A Sandra Cid-Duarte, graduada en Psicología, estudiante de doctorado de 24 años, pelo teñido de verde, ropa negra y tatuajes, se lo dijo un psiquiatra cuando leyó en su historial la referencia al trastorno del espectro autista (TEA). No es sólo en las consultas médicas donde ha sentido el peso de la duda, el estereotipo y el estigma. Tampoco está sola en esta sensación de que la sociedad se aparta y la aísla, o no la entiende. A su alrededor hay un colectivo en expansión y sin contar del todo, de al menos un millar de familias asturianas y puede que de 2.000 alumnos en las aulas, que lleva años predicando en el desierto contra su “invisibilidad” y su inexistencia en el sistema sanitario y educativo. Como si el recogimiento personal que caracteriza al trastorno se doblara con el arrinconamiento adicional de una sociedad que desplaza lo que no comprende.

El 2 de abril, con su etiqueta de Día Mundial de Concienciación sobre el Autismo, va a volver a ser para Carmen de la Rosa, presidenta de la asociación de familiares “Niños del silencio” (Adansi), otro “día de la marmota” en el que tendrá que repetir que las 83 páginas de la Estrategia Española del Autismo, aprobada desde 2015, siguen sin salir del papel.
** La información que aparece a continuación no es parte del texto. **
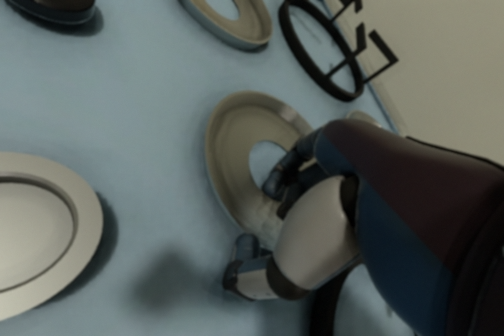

Sandra fue una niña que no podía mirar a los ojos, que empezó a cambiar y a obligarse a hacerlo cuando a los quince años una compañera le dijo que estaba harta de ella. Quería comer siempre lo mismo, “veía que no encajaba y que no era igual que los demás niños ni funcionaba igual”. Que tampoco sabía lo que le ocurría. Para entenderse mejor estudió Psicología y fue descubriendo los perfiles de conducta en los que encajaba. Para ayudar a que otros se entiendan prepara un doctorado en autismo y trastornos por déficit de atención e hiperactividad. Sólo está diagnosticada de modo fehaciente desde hace poco más de un año porque siempre supo desarrollar estrategias para disimular, algo relativamente habitual. En su infancia, un ataque de ansiedad era visto como una rabieta y ella, a veces, como “una niña caprichosa” a la que “no se contemplaba la posibilidad de llevar a un especialista”. Se sigue obligando a comunicarse mirando a los ojos.

El autismo es ese problema que durante mucho tiempo fue invisible para ella misma y que también permanece obstinadamente oculto a los ojos de los demás. Porque el autismo no se ve, protestan las familias y los afectados. A estas personas no las detecta el sistema sanitario, a estos alumnos los esquiva el educativo. Oihana Aramendi es la madre de Guillermo, de seis años, y su voz la de muchas familias que se sienten huérfanas. Una voz autorizada por su experiencia sanitaria, es farmacéutica y residente de cuarto año de medicina de familia y comunitaria. Ha superado con alivio la fase difícil del diagnóstico precoz, el de Guillermo por suerte en mucho menos tiempo que Sandra, pero aquí la salida de un laberinto abre la puerta de otro. En este punto clave del desarrollo cognitivo de su hijo la dificultad ha virado hacia la búsqueda para “saber qué herramientas te da la sociedad para generar una persona autónoma, feliz y con buena calidad de vida”. La respuesta adelanta que muy pocas, y que si poner nombre al problema cuesta –hasta el diagnóstico ella pasó por cinco pediatras–, una vez que se consigue empieza una lucha desigual “contra una sociedad que no está preparada para la diversidad en general y para el TEA en particular. Son una población invisible”.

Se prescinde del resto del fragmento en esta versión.